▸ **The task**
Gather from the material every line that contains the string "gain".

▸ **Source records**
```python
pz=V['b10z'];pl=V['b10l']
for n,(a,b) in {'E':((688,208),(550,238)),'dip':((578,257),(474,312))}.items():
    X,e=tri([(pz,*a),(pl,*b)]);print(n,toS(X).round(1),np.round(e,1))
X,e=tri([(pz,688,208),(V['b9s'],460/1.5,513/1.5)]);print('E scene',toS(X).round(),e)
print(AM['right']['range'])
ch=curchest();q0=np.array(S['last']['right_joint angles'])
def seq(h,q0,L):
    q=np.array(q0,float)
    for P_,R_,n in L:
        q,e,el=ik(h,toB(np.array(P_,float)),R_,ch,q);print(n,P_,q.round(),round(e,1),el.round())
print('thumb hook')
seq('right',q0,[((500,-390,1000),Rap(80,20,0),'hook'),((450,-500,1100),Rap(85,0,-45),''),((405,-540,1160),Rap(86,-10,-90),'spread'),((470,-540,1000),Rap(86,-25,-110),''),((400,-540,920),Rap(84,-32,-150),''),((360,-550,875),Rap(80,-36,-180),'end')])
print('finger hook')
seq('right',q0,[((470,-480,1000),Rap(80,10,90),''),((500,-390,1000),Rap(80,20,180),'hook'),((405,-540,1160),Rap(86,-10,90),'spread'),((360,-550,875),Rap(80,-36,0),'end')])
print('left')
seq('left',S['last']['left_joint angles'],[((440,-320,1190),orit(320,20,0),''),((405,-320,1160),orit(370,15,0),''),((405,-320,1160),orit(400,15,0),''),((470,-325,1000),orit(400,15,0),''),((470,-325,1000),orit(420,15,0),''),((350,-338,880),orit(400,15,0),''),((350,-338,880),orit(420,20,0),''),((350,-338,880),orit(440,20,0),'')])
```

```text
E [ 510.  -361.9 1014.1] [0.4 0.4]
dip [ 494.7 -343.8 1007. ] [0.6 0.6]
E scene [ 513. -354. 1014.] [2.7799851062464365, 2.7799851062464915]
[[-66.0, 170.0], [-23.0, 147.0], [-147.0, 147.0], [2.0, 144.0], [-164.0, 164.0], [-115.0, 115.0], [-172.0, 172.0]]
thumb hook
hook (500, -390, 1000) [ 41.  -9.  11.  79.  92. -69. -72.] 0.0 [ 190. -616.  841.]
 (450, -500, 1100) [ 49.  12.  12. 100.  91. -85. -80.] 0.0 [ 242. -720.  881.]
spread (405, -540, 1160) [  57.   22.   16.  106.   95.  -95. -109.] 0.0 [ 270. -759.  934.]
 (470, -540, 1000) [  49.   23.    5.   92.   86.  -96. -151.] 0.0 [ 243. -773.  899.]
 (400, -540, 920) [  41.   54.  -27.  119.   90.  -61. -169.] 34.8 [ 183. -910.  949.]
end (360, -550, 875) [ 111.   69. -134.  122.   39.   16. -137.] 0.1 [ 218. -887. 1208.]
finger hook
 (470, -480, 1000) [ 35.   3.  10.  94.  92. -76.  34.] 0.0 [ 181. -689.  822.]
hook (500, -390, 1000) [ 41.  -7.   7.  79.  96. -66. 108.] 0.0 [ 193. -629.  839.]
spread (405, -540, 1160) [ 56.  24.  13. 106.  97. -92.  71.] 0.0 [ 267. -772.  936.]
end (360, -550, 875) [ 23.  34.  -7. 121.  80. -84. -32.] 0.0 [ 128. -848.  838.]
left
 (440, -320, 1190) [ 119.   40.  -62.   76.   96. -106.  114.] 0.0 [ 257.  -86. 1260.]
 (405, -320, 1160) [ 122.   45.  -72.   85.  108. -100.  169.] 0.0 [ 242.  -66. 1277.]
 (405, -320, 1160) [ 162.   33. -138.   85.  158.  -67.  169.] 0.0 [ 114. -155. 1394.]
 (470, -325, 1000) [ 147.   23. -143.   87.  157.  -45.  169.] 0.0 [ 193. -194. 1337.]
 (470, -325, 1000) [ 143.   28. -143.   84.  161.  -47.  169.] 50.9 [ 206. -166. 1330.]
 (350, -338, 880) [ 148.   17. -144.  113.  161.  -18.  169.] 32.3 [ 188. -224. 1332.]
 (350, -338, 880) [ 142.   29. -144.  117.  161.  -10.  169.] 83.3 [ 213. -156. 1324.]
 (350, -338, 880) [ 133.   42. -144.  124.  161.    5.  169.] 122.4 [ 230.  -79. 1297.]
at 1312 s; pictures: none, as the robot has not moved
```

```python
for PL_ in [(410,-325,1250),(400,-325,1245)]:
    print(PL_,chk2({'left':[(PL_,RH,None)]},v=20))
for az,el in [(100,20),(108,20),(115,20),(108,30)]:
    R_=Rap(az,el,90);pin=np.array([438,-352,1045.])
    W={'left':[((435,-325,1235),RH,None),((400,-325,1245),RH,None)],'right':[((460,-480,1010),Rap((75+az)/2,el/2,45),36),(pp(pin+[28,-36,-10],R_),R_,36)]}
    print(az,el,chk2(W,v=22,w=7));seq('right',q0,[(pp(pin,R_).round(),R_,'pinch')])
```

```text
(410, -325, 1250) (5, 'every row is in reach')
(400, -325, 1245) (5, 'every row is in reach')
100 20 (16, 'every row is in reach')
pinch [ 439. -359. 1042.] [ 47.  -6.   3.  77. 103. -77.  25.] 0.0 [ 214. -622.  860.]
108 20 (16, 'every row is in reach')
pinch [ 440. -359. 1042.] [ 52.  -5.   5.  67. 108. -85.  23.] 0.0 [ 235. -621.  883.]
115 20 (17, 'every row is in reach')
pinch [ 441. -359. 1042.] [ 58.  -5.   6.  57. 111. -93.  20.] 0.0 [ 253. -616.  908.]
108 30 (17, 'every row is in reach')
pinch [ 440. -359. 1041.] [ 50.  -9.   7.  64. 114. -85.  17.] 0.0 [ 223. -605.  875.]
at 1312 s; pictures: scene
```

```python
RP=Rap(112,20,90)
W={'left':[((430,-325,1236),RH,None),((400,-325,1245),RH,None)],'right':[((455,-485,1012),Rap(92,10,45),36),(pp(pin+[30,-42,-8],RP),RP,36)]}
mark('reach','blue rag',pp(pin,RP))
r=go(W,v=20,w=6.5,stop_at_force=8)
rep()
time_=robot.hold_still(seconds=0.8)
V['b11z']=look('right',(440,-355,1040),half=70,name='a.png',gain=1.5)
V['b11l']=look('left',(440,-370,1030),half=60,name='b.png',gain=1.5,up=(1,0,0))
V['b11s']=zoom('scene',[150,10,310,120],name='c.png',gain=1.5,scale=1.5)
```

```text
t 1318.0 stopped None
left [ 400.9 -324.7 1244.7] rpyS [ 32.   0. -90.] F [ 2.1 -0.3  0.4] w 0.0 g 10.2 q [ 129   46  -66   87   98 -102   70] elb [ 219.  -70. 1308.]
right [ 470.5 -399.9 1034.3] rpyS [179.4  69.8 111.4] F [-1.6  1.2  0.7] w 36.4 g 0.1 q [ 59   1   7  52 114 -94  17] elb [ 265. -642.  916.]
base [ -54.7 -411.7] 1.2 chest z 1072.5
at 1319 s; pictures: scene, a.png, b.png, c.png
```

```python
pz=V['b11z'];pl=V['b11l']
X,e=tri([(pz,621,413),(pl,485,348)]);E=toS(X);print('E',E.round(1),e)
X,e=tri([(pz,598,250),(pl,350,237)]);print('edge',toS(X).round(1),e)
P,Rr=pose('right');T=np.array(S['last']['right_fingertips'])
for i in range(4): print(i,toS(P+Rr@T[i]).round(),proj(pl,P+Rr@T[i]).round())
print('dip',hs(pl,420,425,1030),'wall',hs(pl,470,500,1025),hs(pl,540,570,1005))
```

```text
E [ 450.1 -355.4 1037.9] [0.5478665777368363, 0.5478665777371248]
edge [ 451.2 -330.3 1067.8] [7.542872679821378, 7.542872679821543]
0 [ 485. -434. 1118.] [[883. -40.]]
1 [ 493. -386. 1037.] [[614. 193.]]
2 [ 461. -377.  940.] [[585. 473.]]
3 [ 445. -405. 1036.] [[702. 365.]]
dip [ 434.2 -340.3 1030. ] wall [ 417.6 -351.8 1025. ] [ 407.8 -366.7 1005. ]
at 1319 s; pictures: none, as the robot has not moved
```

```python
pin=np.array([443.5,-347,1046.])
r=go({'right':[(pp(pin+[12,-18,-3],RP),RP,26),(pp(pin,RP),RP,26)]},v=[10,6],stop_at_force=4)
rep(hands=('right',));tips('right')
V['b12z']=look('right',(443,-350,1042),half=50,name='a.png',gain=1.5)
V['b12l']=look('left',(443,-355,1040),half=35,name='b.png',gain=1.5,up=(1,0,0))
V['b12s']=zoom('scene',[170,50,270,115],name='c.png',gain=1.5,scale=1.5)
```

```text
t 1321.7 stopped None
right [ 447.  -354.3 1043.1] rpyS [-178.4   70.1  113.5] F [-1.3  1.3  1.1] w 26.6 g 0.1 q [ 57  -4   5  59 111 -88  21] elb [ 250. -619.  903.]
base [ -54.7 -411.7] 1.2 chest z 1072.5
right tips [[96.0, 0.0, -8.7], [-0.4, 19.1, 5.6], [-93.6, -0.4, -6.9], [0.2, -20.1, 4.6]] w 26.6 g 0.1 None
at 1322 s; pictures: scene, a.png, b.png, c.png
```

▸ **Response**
V['b11z']=look('right',(440,-355,1040),half=70,name='a.png',gain=1.5)
V['b11l']=look('left',(440,-370,1030),half=60,name='b.png',gain=1.5,up=(1,0,0))
V['b11s']=zoom('scene',[150,10,310,120],name='c.png',gain=1.5,scale=1.5)
V['b12z']=look('right',(443,-350,1042),half=50,name='a.png',gain=1.5)
V['b12l']=look('left',(443,-355,1040),half=35,name='b.png',gain=1.5,up=(1,0,0))
V['b12s']=zoom('scene',[170,50,270,115],name='c.png',gain=1.5,scale=1.5)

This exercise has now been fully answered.